Mich hat die Geschichte berührt, weil sie sich wahrhaftig angefühlt hat, jenseits von Sensationalismus, erhobenem After School-Special-Zeigefinger und Kitchen Sink-Depressionen, trotz ihrer Indie-Sensibilities. Vor allem auch dank der wunderbaren Darsteller, die Moncrieff für ihre Geschichte gefunden hat.

Agnes Bruckner ist ganz hervorragend in der Hauptrolle. Der Blick auf ihre weitere Filmographie bestehend aus vorwiegend unbekannten B- und C-Movies fällt da leider ernüchternd aus...

Für den Lehrer konnte Moncrieff den von mir verehrten David Strathairn, Unsung Hero of Charakter(neben)rollen, gewinnen. Seine Figur heißt Auster und ich musste grinsen, als Moncrieff in ihrem sehr höhrenswerten Audiokommentar zum Film erklärt, dass sie ihn so nannte, weil sie immer fand Schriftsteller Paul Auster sehe Strathairn ähnlich, und mir das ebenfalls aufgefallen war. Er meistert eine ganz schwierige Rolle jedenfalls ausgezeichnet. Sein Englischlehrer, der eine Schülerin ausnutzt, ist fernab der üblichen stereotypen Schmierlappen. Er spielt ihn sympathisch, hilfsbereit und glaubhaft, um es dann besonders unangenehm und schmerzhaft zu machen, wenn er seinen "Ritter" vom Pferd stürzen lässt und ihn in seiner ganzen Traurigkeit, Lächerlichkeit und Armseligkeit entlarvt.
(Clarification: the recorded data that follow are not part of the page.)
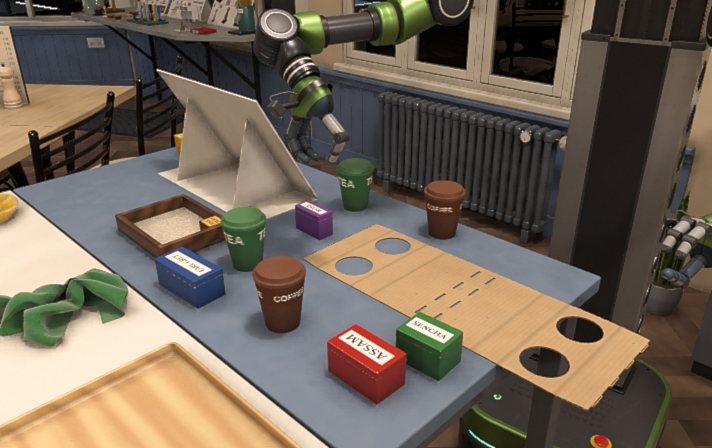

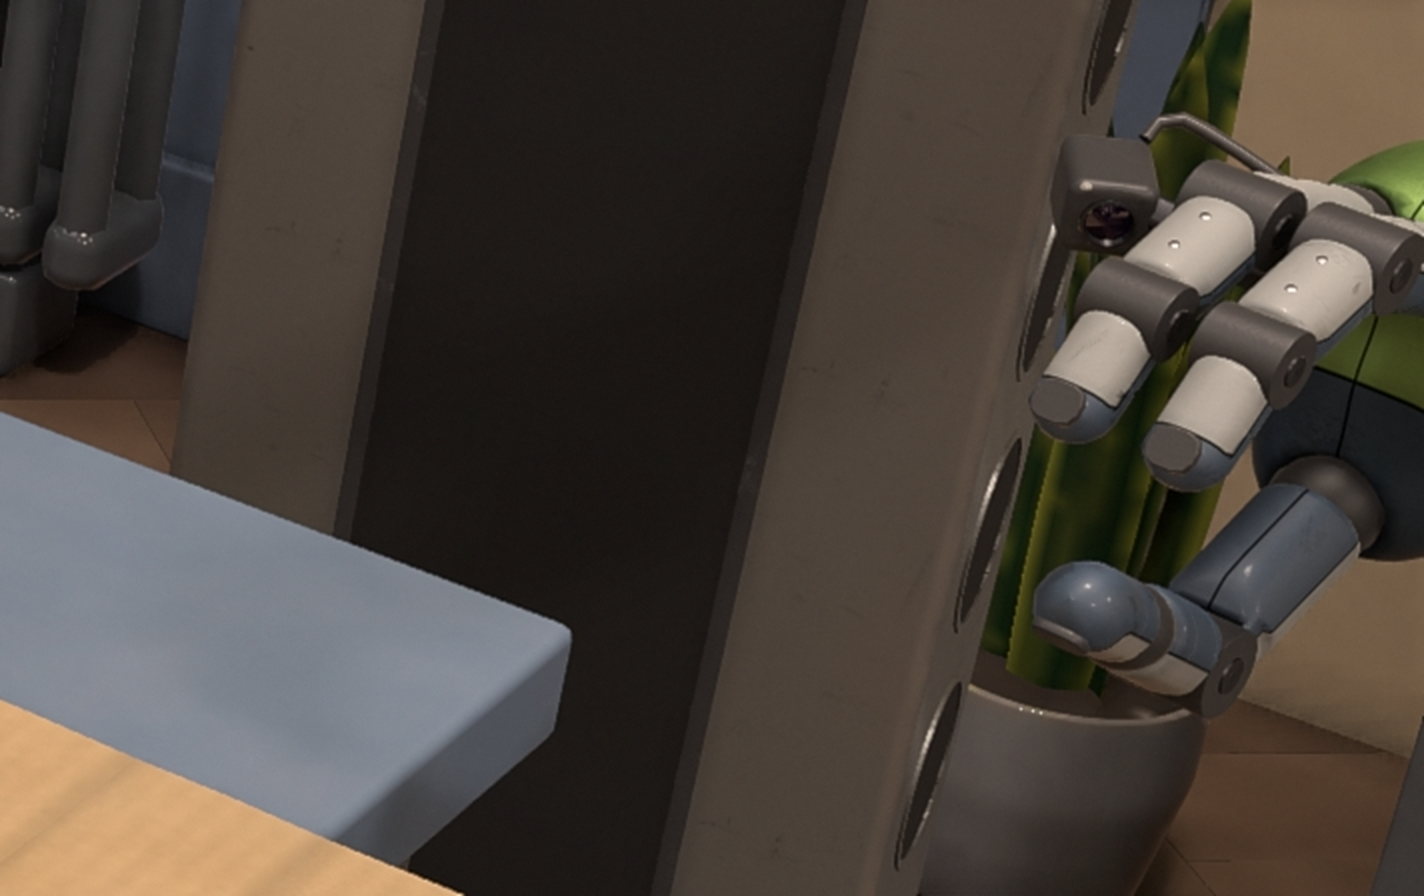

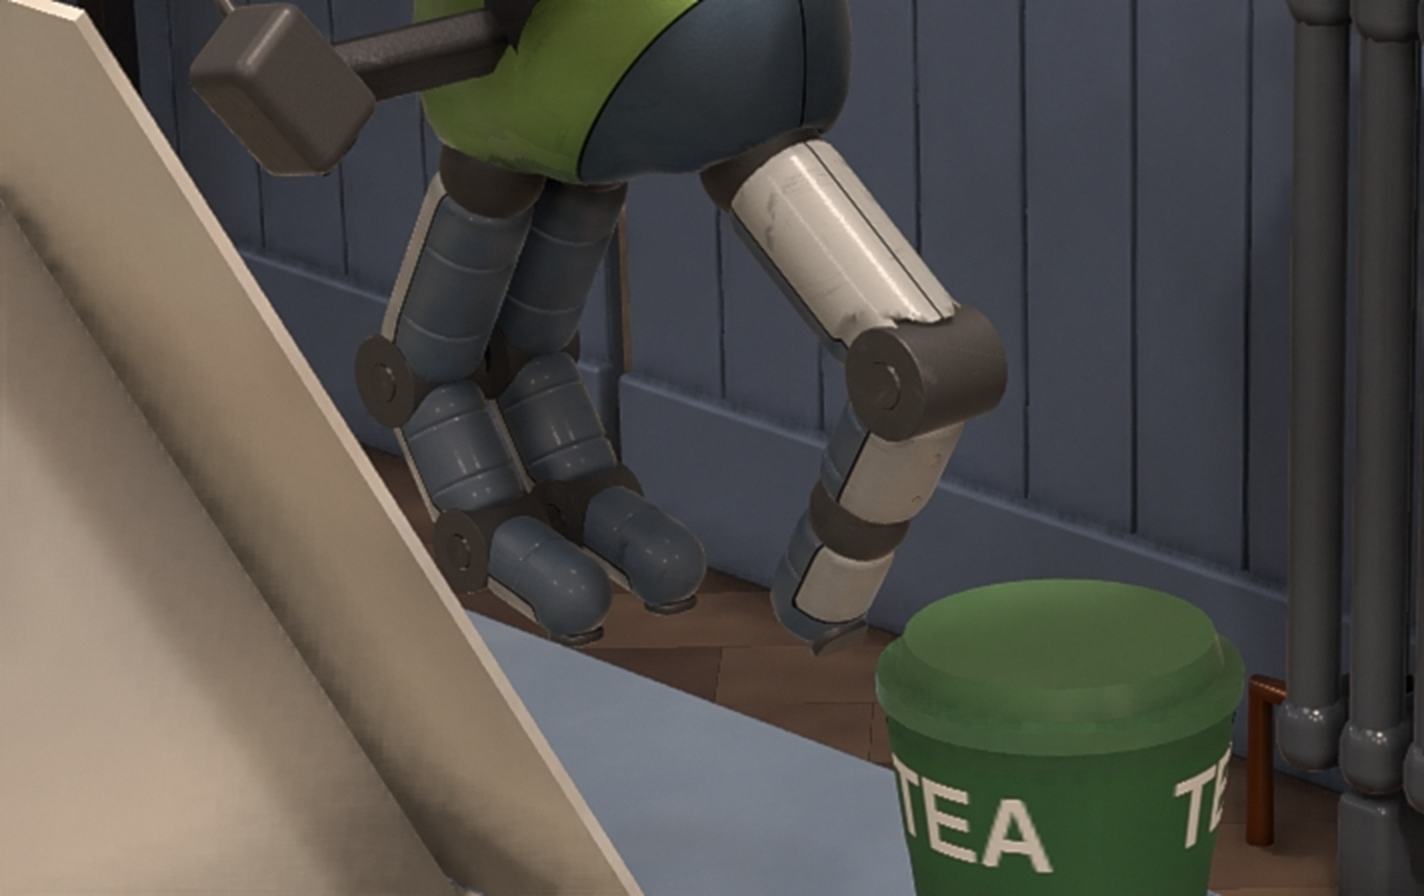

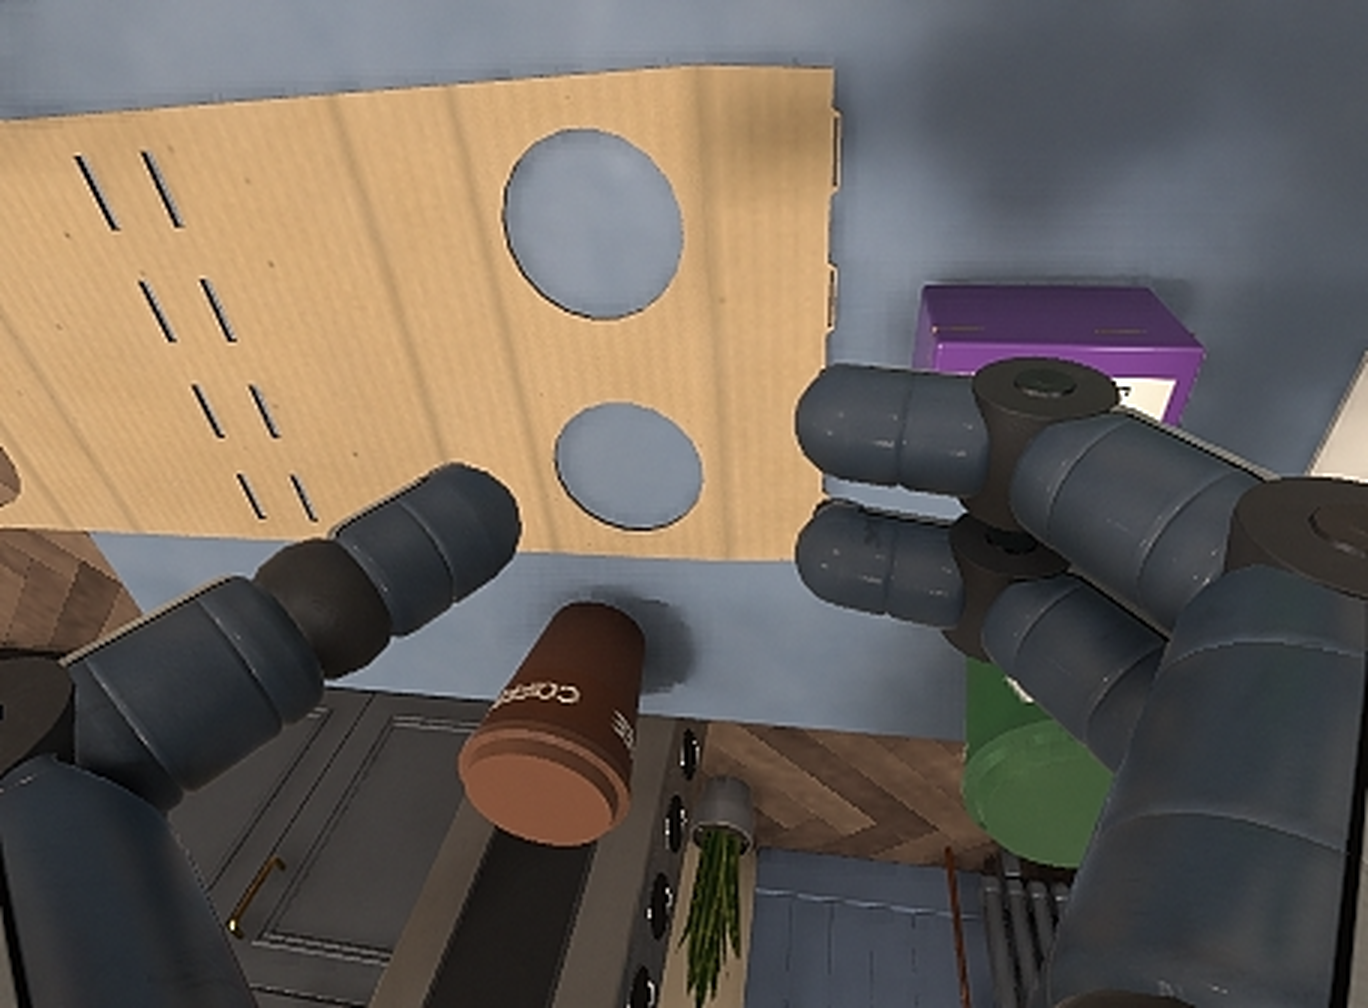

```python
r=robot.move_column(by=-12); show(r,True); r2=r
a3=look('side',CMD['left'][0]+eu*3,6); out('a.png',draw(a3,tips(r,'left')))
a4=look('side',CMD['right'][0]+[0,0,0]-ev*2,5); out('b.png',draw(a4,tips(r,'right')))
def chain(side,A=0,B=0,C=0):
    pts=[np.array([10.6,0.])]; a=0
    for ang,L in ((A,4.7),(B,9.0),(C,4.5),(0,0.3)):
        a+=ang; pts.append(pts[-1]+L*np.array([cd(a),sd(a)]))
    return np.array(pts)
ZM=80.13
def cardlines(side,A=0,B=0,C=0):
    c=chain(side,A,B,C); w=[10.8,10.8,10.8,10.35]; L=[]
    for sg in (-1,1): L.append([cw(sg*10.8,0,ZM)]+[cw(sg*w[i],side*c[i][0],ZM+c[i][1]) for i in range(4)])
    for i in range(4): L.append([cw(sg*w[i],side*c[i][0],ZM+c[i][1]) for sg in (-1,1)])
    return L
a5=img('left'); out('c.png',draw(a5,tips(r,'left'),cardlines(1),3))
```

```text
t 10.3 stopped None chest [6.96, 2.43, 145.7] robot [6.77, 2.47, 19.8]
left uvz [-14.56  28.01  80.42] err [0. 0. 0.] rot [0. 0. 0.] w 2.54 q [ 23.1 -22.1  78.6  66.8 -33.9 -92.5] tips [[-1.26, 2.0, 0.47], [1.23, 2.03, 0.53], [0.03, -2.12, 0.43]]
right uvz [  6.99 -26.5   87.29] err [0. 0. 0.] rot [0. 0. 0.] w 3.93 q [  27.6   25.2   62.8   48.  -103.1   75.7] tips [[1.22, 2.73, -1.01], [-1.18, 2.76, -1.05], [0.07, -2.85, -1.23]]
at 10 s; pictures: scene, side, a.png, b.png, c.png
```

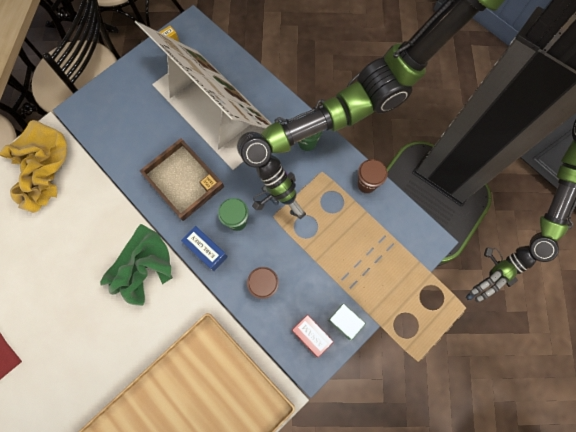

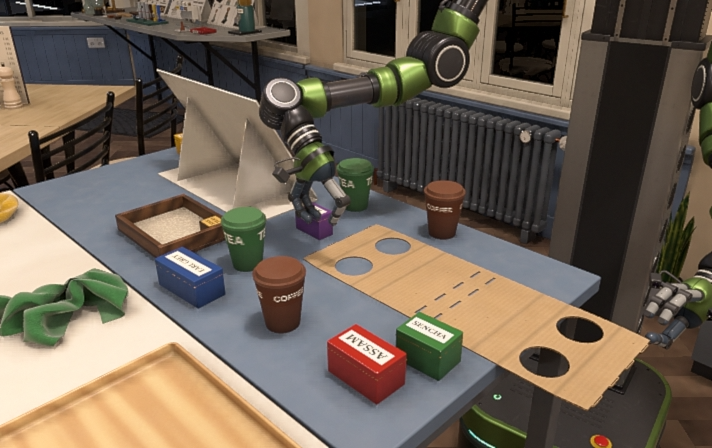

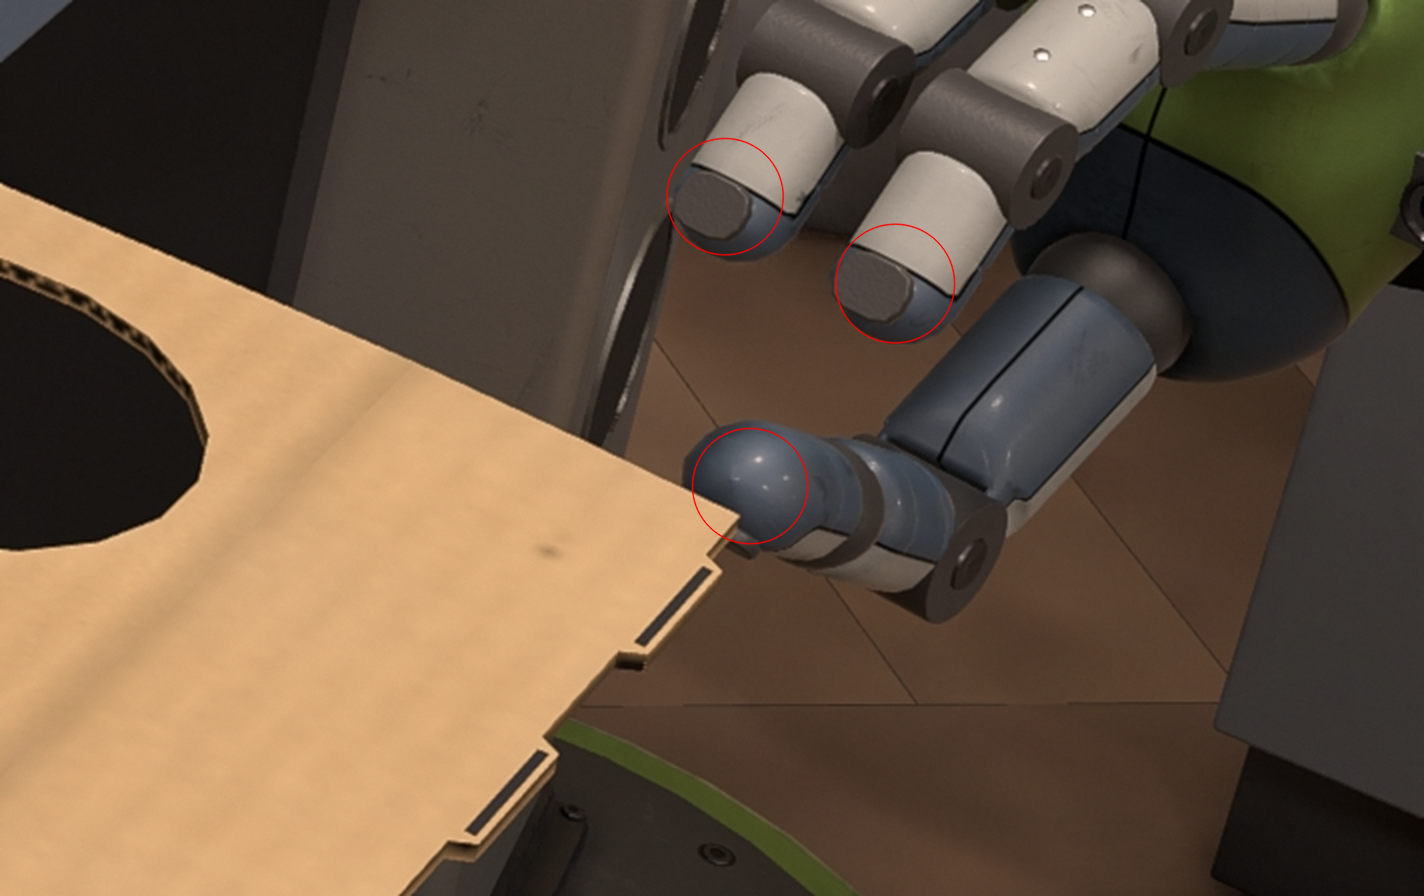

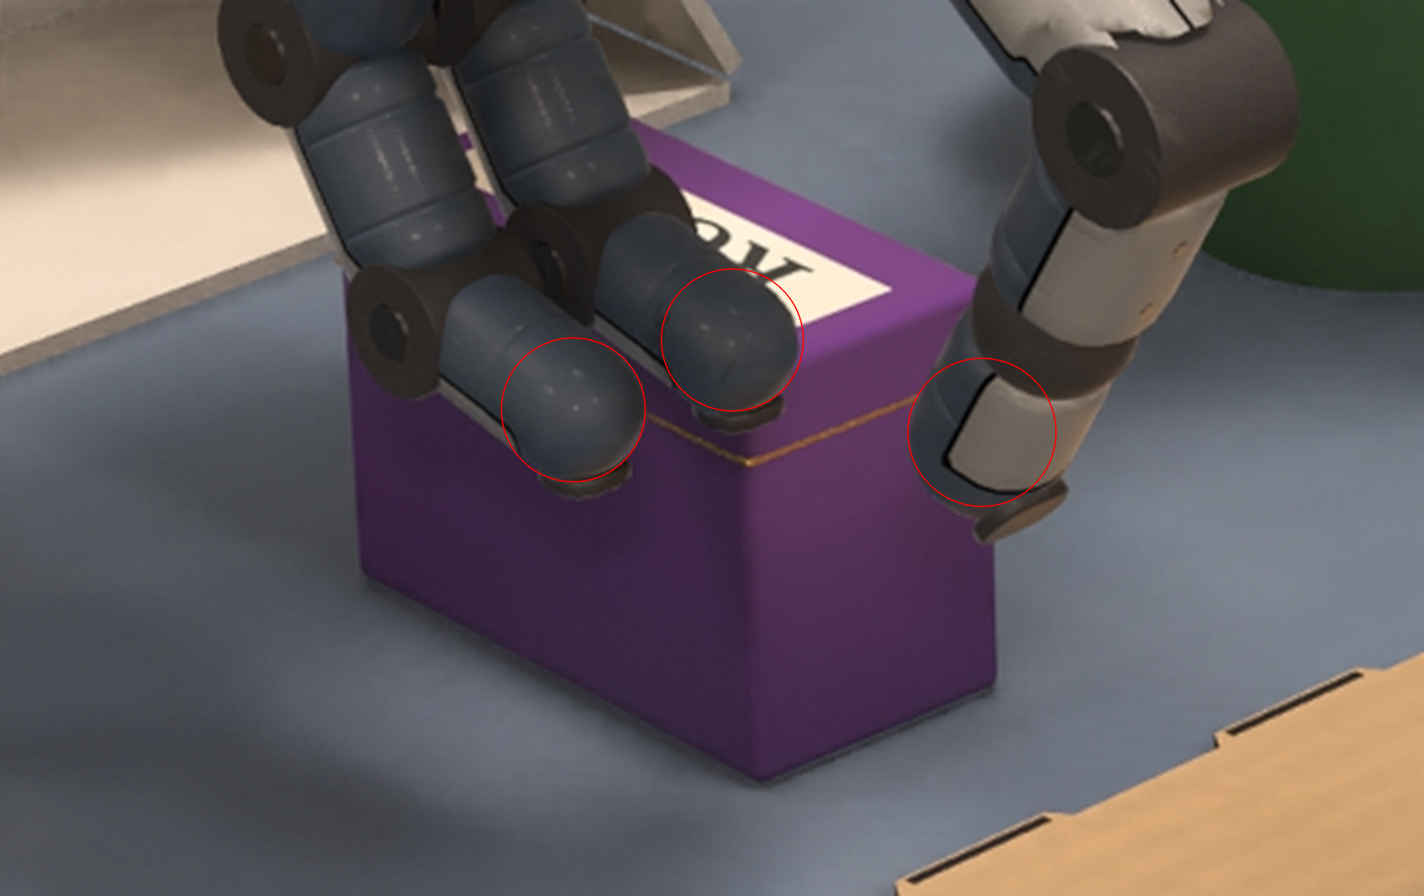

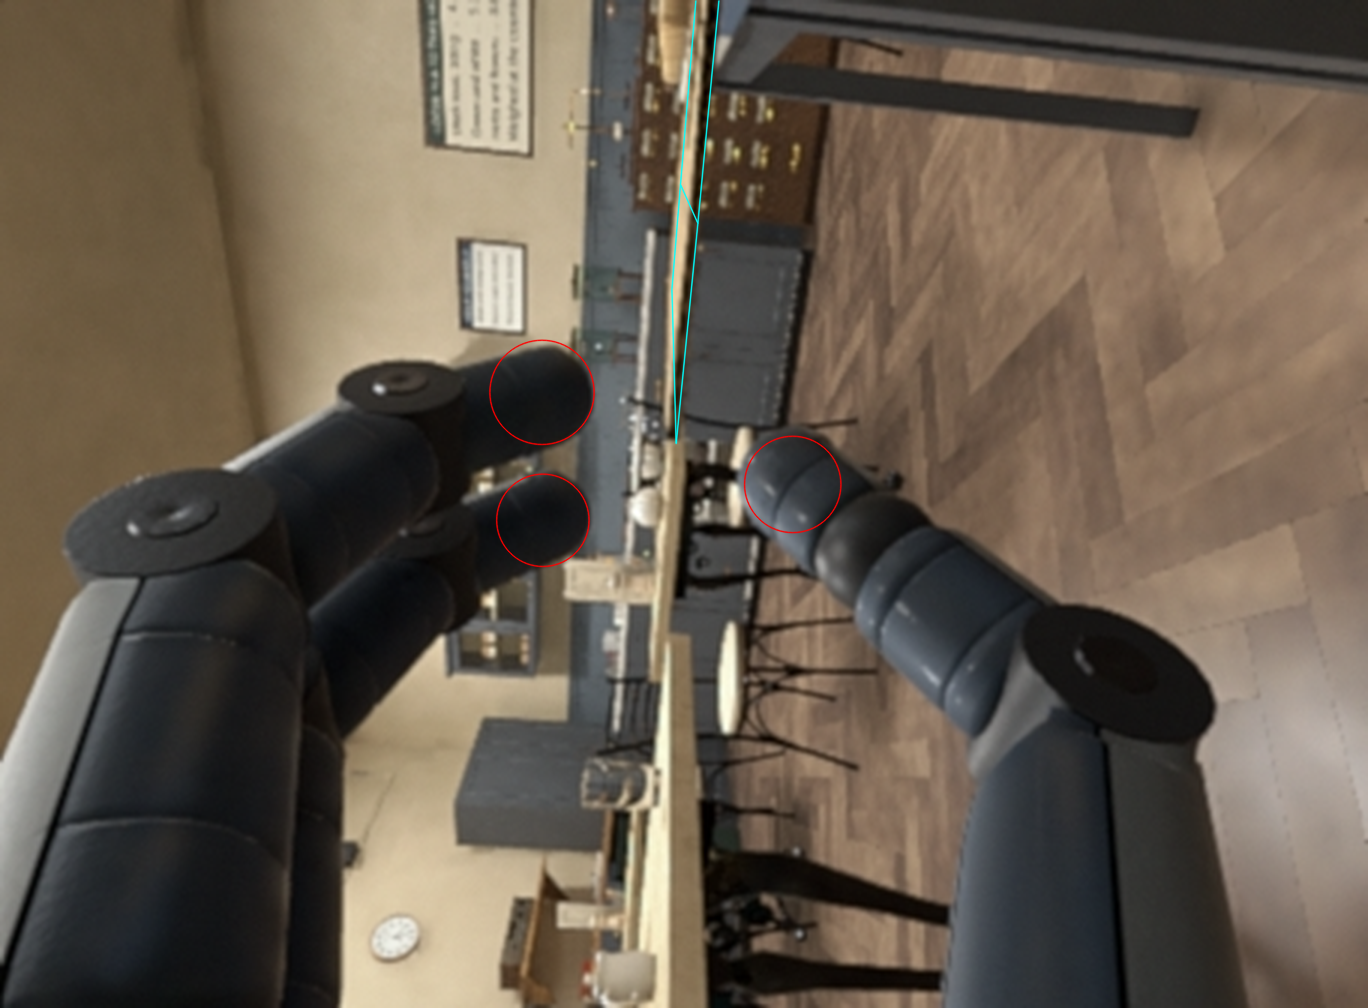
Margaret Colin als überforderte Mutter und Frances Fisher als Austers Frau sind in kleineren Rollen ebenfalls ausgezeichnet. Moncrieff gibt ihnen und den anderen Schauspielern die Chance selbst mit dem winzigsten Auftritt dem Zuschauer alles zu sagen, was man über ihre Charaktere wissen muss. Einzig die Nebenhandlung um Lily, Megs Schwester, funktioniert nicht richtig.

Ausnahmsweise sind die "Deleted Scenes" einer DVD höchst sehenswert: Moncrieff hat über 20 Minuten aus "Blue Car" geschnitten und beschreibt verständlich warum auf noch so schöne Szenen verzichtet werden bzw. warum sie die Sex-Szene schneiden musste - und ihre Erklärung mit den Zuschauerreaktionen finde ich sehr einleuchtend. In den USA wurde der Film mit einem lächerlichen R-Rating bestraft, damit gerade Heranwachsende ihn nicht sehen können, an die sich der Film sicher vor allem richtet.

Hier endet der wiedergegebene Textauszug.